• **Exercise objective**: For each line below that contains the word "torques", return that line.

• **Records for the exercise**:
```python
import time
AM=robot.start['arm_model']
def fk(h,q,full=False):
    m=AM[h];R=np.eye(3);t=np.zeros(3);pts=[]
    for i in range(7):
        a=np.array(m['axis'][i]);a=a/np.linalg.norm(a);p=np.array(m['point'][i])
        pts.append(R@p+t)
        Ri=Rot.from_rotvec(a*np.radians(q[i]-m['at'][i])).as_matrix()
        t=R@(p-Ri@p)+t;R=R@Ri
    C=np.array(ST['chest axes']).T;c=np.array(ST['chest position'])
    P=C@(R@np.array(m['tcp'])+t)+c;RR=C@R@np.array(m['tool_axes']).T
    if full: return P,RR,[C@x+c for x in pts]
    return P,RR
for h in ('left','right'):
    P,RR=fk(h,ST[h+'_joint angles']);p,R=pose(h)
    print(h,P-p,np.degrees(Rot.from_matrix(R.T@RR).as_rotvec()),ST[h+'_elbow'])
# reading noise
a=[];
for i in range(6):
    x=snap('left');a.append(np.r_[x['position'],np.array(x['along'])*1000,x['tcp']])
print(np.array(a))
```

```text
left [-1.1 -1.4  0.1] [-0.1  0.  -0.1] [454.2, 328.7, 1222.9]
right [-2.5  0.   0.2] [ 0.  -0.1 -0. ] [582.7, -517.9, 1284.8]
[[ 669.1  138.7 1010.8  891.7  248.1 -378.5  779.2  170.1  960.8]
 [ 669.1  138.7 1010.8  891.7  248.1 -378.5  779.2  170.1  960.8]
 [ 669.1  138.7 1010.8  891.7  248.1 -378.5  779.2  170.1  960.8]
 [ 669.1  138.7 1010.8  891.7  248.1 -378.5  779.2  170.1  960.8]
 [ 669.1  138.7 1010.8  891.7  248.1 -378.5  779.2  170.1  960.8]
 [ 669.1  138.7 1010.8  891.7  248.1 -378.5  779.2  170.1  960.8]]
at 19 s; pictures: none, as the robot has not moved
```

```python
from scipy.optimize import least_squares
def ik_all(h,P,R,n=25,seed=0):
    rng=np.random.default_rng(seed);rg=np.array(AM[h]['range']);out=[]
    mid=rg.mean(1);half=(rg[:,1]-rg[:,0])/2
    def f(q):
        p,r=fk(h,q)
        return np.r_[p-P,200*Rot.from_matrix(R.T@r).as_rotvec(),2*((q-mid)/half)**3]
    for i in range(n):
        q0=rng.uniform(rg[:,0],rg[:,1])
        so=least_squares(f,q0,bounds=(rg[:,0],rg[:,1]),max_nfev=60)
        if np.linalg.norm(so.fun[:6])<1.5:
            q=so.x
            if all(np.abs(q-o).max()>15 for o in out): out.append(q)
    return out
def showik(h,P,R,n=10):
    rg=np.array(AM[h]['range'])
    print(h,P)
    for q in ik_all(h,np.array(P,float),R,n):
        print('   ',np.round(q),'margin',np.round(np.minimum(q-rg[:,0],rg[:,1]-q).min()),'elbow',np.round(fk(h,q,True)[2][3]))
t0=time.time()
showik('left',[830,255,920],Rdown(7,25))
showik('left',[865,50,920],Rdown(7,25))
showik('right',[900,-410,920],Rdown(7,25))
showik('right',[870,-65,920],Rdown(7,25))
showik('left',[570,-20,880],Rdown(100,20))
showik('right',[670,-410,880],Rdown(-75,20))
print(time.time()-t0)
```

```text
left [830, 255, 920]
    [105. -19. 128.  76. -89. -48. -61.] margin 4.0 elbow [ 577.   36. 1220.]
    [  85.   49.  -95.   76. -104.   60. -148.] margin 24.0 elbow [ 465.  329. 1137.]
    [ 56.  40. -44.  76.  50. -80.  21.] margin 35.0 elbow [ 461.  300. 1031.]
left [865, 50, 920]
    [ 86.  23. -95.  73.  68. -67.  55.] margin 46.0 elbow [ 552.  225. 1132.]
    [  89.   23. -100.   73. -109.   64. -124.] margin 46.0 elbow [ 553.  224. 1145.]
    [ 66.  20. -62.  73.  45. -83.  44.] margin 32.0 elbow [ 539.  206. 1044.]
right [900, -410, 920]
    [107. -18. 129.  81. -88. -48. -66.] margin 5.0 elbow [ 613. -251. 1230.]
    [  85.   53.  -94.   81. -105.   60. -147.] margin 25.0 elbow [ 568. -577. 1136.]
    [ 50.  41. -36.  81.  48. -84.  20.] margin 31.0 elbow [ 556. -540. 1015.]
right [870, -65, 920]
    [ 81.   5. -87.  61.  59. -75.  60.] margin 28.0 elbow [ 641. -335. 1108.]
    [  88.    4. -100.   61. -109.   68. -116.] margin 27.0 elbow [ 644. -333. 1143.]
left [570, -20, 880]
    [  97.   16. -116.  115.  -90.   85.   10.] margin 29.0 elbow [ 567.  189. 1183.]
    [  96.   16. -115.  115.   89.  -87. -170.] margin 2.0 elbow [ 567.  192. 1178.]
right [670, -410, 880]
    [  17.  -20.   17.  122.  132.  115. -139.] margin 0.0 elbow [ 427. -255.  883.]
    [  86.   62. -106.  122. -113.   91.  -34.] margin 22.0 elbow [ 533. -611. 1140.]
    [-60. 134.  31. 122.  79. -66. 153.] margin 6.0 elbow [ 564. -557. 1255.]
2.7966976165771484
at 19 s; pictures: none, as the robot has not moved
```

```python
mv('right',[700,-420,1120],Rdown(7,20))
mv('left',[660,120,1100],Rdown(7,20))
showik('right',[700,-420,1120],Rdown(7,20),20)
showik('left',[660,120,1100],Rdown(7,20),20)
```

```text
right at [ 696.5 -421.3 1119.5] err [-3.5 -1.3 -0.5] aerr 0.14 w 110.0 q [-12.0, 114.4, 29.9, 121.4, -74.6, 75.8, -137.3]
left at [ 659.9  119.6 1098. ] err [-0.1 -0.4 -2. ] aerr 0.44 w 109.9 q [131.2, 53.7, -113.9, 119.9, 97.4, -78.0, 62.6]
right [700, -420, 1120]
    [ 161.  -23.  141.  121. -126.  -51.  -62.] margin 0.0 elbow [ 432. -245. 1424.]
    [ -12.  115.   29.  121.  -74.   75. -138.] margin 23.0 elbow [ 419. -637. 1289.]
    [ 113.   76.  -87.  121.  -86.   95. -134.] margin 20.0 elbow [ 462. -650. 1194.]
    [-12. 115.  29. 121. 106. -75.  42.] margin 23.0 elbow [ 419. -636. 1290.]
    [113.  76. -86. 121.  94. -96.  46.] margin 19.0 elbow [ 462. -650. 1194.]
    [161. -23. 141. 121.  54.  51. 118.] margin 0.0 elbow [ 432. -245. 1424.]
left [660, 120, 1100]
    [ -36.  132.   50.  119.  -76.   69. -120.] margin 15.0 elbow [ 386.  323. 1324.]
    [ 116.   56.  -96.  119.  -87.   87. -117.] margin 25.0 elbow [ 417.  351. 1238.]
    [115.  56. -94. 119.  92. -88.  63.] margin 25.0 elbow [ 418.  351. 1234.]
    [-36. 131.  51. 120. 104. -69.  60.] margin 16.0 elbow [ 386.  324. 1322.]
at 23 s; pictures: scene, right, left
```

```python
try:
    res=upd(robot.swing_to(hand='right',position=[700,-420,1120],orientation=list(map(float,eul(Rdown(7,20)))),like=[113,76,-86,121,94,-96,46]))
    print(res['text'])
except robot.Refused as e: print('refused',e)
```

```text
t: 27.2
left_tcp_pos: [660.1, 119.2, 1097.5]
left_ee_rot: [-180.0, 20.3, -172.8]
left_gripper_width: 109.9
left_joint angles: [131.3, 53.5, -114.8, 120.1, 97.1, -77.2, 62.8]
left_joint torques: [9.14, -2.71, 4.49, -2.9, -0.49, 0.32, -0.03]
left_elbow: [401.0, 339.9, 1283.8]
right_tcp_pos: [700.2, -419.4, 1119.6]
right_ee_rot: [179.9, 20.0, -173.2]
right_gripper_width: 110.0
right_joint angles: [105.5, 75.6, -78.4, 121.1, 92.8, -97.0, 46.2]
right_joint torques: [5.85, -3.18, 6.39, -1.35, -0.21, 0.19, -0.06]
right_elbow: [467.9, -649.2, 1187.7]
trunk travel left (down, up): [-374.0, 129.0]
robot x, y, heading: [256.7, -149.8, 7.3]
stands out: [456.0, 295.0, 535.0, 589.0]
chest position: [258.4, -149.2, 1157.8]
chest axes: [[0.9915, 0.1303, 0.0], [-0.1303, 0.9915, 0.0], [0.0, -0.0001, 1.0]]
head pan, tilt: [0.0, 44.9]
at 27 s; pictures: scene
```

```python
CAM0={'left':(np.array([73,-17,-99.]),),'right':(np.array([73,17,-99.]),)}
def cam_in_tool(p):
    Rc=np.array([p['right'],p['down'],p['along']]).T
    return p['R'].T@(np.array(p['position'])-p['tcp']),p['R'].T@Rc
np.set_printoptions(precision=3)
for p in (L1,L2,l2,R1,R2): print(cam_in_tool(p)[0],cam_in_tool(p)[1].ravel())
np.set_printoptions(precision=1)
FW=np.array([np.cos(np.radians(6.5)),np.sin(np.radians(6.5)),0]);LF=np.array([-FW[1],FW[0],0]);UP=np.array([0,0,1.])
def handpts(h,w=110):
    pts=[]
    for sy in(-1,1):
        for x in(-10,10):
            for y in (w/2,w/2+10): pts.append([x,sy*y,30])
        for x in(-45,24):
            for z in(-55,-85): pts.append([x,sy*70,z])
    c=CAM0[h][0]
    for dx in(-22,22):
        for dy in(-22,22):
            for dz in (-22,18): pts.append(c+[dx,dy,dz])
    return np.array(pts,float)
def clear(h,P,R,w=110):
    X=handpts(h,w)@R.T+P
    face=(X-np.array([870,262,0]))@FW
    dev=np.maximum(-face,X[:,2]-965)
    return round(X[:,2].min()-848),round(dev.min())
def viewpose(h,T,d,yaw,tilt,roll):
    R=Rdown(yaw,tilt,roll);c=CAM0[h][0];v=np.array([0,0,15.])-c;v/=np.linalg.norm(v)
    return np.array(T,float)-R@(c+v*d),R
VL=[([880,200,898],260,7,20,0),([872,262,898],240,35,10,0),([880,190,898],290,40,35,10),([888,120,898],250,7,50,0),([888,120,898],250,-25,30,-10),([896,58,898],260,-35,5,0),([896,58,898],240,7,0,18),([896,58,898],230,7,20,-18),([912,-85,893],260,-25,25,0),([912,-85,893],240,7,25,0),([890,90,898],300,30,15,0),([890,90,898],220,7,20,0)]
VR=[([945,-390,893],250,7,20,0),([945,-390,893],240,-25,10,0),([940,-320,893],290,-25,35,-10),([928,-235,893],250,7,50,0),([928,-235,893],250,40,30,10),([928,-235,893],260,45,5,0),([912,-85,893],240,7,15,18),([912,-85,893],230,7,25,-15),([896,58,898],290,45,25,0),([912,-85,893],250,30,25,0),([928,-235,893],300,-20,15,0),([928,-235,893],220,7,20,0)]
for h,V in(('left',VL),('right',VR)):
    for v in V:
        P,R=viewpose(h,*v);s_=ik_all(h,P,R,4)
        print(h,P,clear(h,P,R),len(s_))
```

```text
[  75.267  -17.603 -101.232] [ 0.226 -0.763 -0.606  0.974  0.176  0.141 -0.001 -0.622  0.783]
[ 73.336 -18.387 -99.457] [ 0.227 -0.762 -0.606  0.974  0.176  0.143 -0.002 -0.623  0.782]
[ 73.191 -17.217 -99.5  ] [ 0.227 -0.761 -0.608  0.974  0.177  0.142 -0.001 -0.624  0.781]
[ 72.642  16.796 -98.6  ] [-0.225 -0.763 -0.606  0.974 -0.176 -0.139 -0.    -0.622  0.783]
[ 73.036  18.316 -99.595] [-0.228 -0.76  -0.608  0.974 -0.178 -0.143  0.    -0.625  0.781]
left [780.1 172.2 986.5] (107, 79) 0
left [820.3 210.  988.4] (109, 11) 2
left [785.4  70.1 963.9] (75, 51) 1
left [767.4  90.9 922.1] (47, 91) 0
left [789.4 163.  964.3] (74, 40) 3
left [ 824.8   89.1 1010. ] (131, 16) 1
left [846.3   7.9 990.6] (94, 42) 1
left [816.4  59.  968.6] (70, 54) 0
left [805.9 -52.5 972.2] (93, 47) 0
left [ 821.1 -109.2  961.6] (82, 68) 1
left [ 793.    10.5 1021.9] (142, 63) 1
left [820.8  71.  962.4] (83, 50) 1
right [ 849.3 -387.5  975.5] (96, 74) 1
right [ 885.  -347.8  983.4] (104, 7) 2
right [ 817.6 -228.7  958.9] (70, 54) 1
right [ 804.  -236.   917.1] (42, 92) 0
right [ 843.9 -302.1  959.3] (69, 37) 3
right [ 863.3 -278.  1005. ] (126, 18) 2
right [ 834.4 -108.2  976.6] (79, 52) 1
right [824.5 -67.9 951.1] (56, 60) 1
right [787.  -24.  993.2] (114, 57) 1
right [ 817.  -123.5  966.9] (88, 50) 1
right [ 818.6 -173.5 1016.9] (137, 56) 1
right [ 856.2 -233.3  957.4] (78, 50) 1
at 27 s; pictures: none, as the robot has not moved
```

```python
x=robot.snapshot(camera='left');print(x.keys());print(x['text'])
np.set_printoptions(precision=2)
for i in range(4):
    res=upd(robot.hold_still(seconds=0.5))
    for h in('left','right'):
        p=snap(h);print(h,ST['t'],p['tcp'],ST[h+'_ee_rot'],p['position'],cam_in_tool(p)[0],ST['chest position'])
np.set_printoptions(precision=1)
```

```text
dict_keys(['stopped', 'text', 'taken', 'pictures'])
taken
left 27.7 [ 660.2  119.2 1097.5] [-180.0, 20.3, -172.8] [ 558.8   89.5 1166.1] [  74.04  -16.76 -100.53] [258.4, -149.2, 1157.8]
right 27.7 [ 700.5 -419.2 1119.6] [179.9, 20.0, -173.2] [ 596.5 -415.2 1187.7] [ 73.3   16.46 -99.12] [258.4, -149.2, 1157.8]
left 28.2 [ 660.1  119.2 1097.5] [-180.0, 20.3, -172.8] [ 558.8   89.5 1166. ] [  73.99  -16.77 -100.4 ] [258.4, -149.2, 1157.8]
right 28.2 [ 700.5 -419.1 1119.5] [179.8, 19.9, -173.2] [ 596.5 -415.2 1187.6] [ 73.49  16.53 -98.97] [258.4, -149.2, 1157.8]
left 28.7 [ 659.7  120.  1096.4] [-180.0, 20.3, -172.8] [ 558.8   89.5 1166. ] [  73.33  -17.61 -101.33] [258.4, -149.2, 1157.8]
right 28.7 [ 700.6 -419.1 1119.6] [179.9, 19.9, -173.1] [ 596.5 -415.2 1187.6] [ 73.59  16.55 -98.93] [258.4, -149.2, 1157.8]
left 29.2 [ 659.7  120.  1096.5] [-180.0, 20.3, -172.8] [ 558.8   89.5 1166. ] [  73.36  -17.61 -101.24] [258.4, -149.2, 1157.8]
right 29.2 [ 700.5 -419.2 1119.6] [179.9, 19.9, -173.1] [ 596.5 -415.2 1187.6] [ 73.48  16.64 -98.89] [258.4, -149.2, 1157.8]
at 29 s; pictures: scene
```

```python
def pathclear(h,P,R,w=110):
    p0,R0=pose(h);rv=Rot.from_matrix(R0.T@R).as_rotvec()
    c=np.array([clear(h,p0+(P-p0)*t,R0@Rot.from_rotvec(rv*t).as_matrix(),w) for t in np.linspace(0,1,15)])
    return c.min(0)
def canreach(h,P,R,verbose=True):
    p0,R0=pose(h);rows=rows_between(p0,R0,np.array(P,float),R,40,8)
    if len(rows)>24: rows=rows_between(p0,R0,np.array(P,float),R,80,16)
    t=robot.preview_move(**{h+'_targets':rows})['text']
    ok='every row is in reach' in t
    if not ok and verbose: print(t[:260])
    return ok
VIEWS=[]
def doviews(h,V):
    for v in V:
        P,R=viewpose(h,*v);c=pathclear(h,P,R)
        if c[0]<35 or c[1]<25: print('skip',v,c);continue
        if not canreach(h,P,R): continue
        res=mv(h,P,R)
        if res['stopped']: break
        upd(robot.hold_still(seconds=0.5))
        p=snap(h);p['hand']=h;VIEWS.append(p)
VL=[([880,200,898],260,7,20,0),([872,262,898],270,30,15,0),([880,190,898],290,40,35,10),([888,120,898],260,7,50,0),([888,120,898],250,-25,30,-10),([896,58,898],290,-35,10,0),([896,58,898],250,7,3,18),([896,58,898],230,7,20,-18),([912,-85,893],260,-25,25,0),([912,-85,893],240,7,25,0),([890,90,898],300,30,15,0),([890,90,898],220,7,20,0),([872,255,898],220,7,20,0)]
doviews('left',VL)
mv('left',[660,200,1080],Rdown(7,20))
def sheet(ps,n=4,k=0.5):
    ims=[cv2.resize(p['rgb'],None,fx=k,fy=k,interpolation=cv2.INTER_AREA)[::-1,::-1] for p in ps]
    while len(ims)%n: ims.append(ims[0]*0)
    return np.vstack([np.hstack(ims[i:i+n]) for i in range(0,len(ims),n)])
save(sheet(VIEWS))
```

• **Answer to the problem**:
left_joint torques: [9.14, -2.71, 4.49, -2.9, -0.49, 0.32, -0.03]
right_joint torques: [5.85, -3.18, 6.39, -1.35, -0.21, 0.19, -0.06]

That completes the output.